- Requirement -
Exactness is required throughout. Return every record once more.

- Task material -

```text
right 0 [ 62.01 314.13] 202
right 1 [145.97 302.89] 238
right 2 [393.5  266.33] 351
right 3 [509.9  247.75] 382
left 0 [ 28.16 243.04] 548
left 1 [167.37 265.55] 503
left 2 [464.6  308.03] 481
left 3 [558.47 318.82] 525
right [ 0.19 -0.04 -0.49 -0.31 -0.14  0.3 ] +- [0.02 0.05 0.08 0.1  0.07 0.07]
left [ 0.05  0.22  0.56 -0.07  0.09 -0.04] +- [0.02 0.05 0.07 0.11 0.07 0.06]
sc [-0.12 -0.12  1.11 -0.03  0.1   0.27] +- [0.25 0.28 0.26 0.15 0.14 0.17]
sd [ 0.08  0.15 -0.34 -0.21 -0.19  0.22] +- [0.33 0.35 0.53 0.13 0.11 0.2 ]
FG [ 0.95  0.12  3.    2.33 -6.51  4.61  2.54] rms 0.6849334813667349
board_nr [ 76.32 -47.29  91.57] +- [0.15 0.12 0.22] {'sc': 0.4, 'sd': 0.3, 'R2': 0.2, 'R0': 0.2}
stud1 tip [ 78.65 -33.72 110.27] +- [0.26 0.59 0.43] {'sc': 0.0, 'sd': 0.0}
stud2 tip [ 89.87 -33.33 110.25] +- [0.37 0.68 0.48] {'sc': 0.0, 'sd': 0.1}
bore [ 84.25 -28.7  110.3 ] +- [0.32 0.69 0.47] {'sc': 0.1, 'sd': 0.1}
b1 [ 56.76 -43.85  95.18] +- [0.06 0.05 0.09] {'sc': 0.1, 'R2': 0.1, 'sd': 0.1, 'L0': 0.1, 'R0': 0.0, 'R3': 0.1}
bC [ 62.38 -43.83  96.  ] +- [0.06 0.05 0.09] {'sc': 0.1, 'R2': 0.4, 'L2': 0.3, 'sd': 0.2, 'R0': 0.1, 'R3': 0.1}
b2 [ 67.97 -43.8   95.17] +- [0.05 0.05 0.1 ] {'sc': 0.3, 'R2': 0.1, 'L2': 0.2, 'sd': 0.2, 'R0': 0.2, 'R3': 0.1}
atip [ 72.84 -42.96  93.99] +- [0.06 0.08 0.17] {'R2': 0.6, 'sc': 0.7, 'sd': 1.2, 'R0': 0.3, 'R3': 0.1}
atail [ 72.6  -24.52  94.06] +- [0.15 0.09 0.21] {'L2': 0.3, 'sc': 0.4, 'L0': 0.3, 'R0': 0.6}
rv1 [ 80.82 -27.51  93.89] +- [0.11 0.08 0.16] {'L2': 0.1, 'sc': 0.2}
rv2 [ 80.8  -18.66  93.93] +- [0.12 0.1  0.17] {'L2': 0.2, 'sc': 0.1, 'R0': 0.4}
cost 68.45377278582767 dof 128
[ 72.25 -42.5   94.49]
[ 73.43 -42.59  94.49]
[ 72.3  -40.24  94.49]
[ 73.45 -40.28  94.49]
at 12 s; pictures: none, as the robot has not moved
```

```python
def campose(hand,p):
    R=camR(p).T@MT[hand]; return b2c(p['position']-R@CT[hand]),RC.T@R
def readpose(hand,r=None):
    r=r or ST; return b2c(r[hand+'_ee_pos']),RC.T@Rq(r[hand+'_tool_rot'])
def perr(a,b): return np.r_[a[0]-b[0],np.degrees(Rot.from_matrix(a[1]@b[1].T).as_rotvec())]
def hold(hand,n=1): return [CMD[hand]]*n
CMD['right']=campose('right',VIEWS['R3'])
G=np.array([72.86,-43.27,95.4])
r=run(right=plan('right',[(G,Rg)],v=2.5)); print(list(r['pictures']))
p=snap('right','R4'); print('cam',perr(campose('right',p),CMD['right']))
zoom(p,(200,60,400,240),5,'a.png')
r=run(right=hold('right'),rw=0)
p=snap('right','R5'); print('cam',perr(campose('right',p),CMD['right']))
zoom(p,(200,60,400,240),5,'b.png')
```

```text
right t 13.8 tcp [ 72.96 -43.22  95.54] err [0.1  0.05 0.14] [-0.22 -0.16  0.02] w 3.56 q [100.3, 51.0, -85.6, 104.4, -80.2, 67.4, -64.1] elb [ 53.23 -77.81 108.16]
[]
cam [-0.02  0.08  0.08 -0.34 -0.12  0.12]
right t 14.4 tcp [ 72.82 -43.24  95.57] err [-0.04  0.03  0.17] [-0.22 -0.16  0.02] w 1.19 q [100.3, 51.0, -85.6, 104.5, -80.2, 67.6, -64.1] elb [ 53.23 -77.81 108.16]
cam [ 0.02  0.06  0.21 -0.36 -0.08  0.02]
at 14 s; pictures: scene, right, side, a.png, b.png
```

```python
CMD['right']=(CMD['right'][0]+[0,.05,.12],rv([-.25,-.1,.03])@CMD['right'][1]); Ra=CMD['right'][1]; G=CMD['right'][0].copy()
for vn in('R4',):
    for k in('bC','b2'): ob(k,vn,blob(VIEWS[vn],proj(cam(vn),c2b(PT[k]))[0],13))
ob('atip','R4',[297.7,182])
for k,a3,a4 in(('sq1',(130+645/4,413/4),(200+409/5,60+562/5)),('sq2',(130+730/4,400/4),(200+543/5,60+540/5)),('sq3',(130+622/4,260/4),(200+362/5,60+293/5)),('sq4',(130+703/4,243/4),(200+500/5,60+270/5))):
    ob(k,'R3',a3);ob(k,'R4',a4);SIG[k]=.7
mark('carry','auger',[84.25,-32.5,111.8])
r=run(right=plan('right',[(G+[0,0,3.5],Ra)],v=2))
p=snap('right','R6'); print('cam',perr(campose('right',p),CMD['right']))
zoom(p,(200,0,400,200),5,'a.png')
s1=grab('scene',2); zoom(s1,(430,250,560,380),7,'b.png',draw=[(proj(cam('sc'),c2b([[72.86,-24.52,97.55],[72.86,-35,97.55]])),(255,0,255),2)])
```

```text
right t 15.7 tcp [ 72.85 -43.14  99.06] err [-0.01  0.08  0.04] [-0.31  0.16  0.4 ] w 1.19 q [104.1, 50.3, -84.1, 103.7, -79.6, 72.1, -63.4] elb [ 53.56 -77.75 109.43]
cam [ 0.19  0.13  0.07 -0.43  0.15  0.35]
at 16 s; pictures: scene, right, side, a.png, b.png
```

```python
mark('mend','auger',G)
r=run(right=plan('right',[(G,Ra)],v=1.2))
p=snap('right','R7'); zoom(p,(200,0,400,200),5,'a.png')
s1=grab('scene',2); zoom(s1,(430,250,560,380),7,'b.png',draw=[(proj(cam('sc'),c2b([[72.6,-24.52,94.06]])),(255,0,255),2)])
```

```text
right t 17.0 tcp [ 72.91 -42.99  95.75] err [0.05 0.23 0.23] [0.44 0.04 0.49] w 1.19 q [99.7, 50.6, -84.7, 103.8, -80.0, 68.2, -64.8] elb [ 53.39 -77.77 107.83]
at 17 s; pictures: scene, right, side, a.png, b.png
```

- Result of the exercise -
```text
right 0 [ 62.01 314.13] 202
right 1 [145.97 302.89] 238
right 2 [393.5  266.33] 351
right 3 [509.9  247.75] 382
left 0 [ 28.16 243.04] 548
left 1 [167.37 265.55] 503
left 2 [464.6  308.03] 481
left 3 [558.47 318.82] 525
right [ 0.19 -0.04 -0.49 -0.31 -0.14  0.3 ] +- [0.02 0.05 0.08 0.1  0.07 0.07]
left [ 0.05  0.22  0.56 -0.07  0.09 -0.04] +- [0.02 0.05 0.07 0.11 0.07 0.06]
sc [-0.12 -0.12  1.11 -0.03  0.1   0.27] +- [0.25 0.28 0.26 0.15 0.14 0.17]
sd [ 0.08  0.15 -0.34 -0.21 -0.19  0.22] +- [0.33 0.35 0.53 0.13 0.11 0.2 ]
FG [ 0.95  0.12  3.    2.33 -6.51  4.61  2.54] rms 0.6849334813667349
board_nr [ 76.32 -47.29  91.57] +- [0.15 0.12 0.22] {'sc': 0.4, 'sd': 0.3, 'R2': 0.2, 'R0': 0.2}
stud1 tip [ 78.65 -33.72 110.27] +- [0.26 0.59 0.43] {'sc': 0.0, 'sd': 0.0}
stud2 tip [ 89.87 -33.33 110.25] +- [0.37 0.68 0.48] {'sc': 0.0, 'sd': 0.1}
bore [ 84.25 -28.7  110.3 ] +- [0.32 0.69 0.47] {'sc': 0.1, 'sd': 0.1}
b1 [ 56.76 -43.85  95.18] +- [0.06 0.05 0.09] {'sc': 0.1, 'R2': 0.1, 'sd': 0.1, 'L0': 0.1, 'R0': 0.0, 'R3': 0.1}
bC [ 62.38 -43.83  96.  ] +- [0.06 0.05 0.09] {'sc': 0.1, 'R2': 0.4, 'L2': 0.3, 'sd': 0.2, 'R0': 0.1, 'R3': 0.1}
b2 [ 67.97 -43.8   95.17] +- [0.05 0.05 0.1 ] {'sc': 0.3, 'R2': 0.1, 'L2': 0.2, 'sd': 0.2, 'R0': 0.2, 'R3': 0.1}
atip [ 72.84 -42.96  93.99] +- [0.06 0.08 0.17] {'R2': 0.6, 'sc': 0.7, 'sd': 1.2, 'R0': 0.3, 'R3': 0.1}
atail [ 72.6  -24.52  94.06] +- [0.15 0.09 0.21] {'L2': 0.3, 'sc': 0.4, 'L0': 0.3, 'R0': 0.6}
rv1 [ 80.82 -27.51  93.89] +- [0.11 0.08 0.16] {'L2': 0.1, 'sc': 0.2}
rv2 [ 80.8  -18.66  93.93] +- [0.12 0.1  0.17] {'L2': 0.2, 'sc': 0.1, 'R0': 0.4}
cost 68.45377278582767 dof 128
[ 72.25 -42.5   94.49]
[ 73.43 -42.59  94.49]
[ 72.3  -40.24  94.49]
[ 73.45 -40.28  94.49]
at 12 s; pictures: none, as the robot has not moved
```

```python
def campose(hand,p):
    R=camR(p).T@MT[hand]; return b2c(p['position']-R@CT[hand]),RC.T@R
def readpose(hand,r=None):
    r=r or ST; return b2c(r[hand+'_ee_pos']),RC.T@Rq(r[hand+'_tool_rot'])
def perr(a,b): return np.r_[a[0]-b[0],np.degrees(Rot.from_matrix(a[1]@b[1].T).as_rotvec())]
def hold(hand,n=1): return [CMD[hand]]*n
CMD['right']=campose('right',VIEWS['R3'])
G=np.array([72.86,-43.27,95.4])
r=run(right=plan('right',[(G,Rg)],v=2.5)); print(list(r['pictures']))
p=snap('right','R4'); print('cam',perr(campose('right',p),CMD['right']))
zoom(p,(200,60,400,240),5,'a.png')
r=run(right=hold('right'),rw=0)
p=snap('right','R5'); print('cam',perr(campose('right',p),CMD['right']))
zoom(p,(200,60,400,240),5,'b.png')
```

```text
right t 13.8 tcp [ 72.96 -43.22  95.54] err [0.1  0.05 0.14] [-0.22 -0.16  0.02] w 3.56 q [100.3, 51.0, -85.6, 104.4, -80.2, 67.4, -64.1] elb [ 53.23 -77.81 108.16]
[]
cam [-0.02  0.08  0.08 -0.34 -0.12  0.12]
right t 14.4 tcp [ 72.82 -43.24  95.57] err [-0.04  0.03  0.17] [-0.22 -0.16  0.02] w 1.19 q [100.3, 51.0, -85.6, 104.5, -80.2, 67.6, -64.1] elb [ 53.23 -77.81 108.16]
cam [ 0.02  0.06  0.21 -0.36 -0.08  0.02]
at 14 s; pictures: scene, right, side, a.png, b.png
```

```python
CMD['right']=(CMD['right'][0]+[0,.05,.12],rv([-.25,-.1,.03])@CMD['right'][1]); Ra=CMD['right'][1]; G=CMD['right'][0].copy()
for vn in('R4',):
    for k in('bC','b2'): ob(k,vn,blob(VIEWS[vn],proj(cam(vn),c2b(PT[k]))[0],13))
ob('atip','R4',[297.7,182])
for k,a3,a4 in(('sq1',(130+645/4,413/4),(200+409/5,60+562/5)),('sq2',(130+730/4,400/4),(200+543/5,60+540/5)),('sq3',(130+622/4,260/4),(200+362/5,60+293/5)),('sq4',(130+703/4,243/4),(200+500/5,60+270/5))):
    ob(k,'R3',a3);ob(k,'R4',a4);SIG[k]=.7
mark('carry','auger',[84.25,-32.5,111.8])
r=run(right=plan('right',[(G+[0,0,3.5],Ra)],v=2))
p=snap('right','R6'); print('cam',perr(campose('right',p),CMD['right']))
zoom(p,(200,0,400,200),5,'a.png')
s1=grab('scene',2); zoom(s1,(430,250,560,380),7,'b.png',draw=[(proj(cam('sc'),c2b([[72.86,-24.52,97.55],[72.86,-35,97.55]])),(255,0,255),2)])
```

```text
right t 15.7 tcp [ 72.85 -43.14  99.06] err [-0.01  0.08  0.04] [-0.31  0.16  0.4 ] w 1.19 q [104.1, 50.3, -84.1, 103.7, -79.6, 72.1, -63.4] elb [ 53.56 -77.75 109.43]
cam [ 0.19  0.13  0.07 -0.43  0.15  0.35]
at 16 s; pictures: scene, right, side, a.png, b.png
```

```python
mark('mend','auger',G)
r=run(right=plan('right',[(G,Ra)],v=1.2))
p=snap('right','R7'); zoom(p,(200,0,400,200),5,'a.png')
s1=grab('scene',2); zoom(s1,(430,250,560,380),7,'b.png',draw=[(proj(cam('sc'),c2b([[72.6,-24.52,94.06]])),(255,0,255),2)])
```

```text
right t 17.0 tcp [ 72.91 -42.99  95.75] err [0.05 0.23 0.23] [0.44 0.04 0.49] w 1.19 q [99.7, 50.6, -84.7, 103.8, -80.0, 68.2, -64.8] elb [ 53.39 -77.77 107.83]
at 17 s; pictures: scene, right, side, a.png, b.png
```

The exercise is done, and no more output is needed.